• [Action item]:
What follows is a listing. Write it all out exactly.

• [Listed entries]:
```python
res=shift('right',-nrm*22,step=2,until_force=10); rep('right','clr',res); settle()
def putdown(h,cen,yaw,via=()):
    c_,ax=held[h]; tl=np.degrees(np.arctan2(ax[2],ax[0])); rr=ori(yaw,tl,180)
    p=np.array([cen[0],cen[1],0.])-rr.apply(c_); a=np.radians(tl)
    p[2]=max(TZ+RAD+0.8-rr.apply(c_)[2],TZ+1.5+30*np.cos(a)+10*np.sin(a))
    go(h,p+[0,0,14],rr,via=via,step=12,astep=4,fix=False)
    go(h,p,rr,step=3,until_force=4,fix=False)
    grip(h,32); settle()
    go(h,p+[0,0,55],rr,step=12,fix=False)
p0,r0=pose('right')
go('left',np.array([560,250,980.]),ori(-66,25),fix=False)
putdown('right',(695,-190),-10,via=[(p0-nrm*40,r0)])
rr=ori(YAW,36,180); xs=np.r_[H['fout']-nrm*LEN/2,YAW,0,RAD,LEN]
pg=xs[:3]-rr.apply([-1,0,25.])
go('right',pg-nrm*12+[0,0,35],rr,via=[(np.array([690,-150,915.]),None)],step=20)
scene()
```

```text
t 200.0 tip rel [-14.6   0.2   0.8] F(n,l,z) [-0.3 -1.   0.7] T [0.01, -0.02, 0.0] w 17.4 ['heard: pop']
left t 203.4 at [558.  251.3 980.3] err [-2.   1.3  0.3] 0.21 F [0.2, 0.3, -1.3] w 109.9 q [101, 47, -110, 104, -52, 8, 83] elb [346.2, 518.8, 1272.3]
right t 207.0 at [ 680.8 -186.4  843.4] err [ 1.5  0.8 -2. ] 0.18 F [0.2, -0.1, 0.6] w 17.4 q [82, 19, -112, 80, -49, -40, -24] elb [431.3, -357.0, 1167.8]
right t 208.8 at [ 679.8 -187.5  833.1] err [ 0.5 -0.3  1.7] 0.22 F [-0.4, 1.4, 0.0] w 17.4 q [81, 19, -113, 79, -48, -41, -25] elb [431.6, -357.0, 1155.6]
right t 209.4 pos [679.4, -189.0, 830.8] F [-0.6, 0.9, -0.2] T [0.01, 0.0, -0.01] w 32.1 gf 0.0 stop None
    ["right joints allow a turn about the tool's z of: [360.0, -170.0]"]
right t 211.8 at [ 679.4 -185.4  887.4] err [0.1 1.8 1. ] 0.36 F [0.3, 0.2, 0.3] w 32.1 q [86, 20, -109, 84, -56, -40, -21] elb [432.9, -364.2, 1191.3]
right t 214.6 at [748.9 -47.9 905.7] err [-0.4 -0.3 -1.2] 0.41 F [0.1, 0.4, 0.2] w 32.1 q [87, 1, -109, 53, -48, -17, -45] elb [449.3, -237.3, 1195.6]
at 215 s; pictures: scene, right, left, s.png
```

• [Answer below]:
```python
res=shift('right',-nrm*22,step=2,until_force=10); rep('right','clr',res); settle()
def putdown(h,cen,yaw,via=()):
    c_,ax=held[h]; tl=np.degrees(np.arctan2(ax[2],ax[0])); rr=ori(yaw,tl,180)
    p=np.array([cen[0],cen[1],0.])-rr.apply(c_); a=np.radians(tl)
    p[2]=max(TZ+RAD+0.8-rr.apply(c_)[2],TZ+1.5+30*np.cos(a)+10*np.sin(a))
    go(h,p+[0,0,14],rr,via=via,step=12,astep=4,fix=False)
    go(h,p,rr,step=3,until_force=4,fix=False)
    grip(h,32); settle()
    go(h,p+[0,0,55],rr,step=12,fix=False)
p0,r0=pose('right')
go('left',np.array([560,250,980.]),ori(-66,25),fix=False)
putdown('right',(695,-190),-10,via=[(p0-nrm*40,r0)])
rr=ori(YAW,36,180); xs=np.r_[H['fout']-nrm*LEN/2,YAW,0,RAD,LEN]
pg=xs[:3]-rr.apply([-1,0,25.])
go('right',pg-nrm*12+[0,0,35],rr,via=[(np.array([690,-150,915.]),None)],step=20)
scene()
```

```text
t 200.0 tip rel [-14.6   0.2   0.8] F(n,l,z) [-0.3 -1.   0.7] T [0.01, -0.02, 0.0] w 17.4 ['heard: pop']
left t 203.4 at [558.  251.3 980.3] err [-2.   1.3  0.3] 0.21 F [0.2, 0.3, -1.3] w 109.9 q [101, 47, -110, 104, -52, 8, 83] elb [346.2, 518.8, 1272.3]
right t 207.0 at [ 680.8 -186.4  843.4] err [ 1.5  0.8 -2. ] 0.18 F [0.2, -0.1, 0.6] w 17.4 q [82, 19, -112, 80, -49, -40, -24] elb [431.3, -357.0, 1167.8]
right t 208.8 at [ 679.8 -187.5  833.1] err [ 0.5 -0.3  1.7] 0.22 F [-0.4, 1.4, 0.0] w 17.4 q [81, 19, -113, 79, -48, -41, -25] elb [431.6, -357.0, 1155.6]
right t 209.4 pos [679.4, -189.0, 830.8] F [-0.6, 0.9, -0.2] T [0.01, 0.0, -0.01] w 32.1 gf 0.0 stop None
    ["right joints allow a turn about the tool's z of: [360.0, -170.0]"]
right t 211.8 at [ 679.4 -185.4  887.4] err [0.1 1.8 1. ] 0.36 F [0.3, 0.2, 0.3] w 32.1 q [86, 20, -109, 84, -56, -40, -21] elb [432.9, -364.2, 1191.3]
right t 214.6 at [748.9 -47.9 905.7] err [-0.4 -0.3 -1.2] 0.41 F [0.1, 0.4, 0.2] w 32.1 q [87, 1, -109, 53, -48, -17, -45] elb [449.3, -237.3, 1195.6]
at 215 s; pictures: scene, right, left, s.png
```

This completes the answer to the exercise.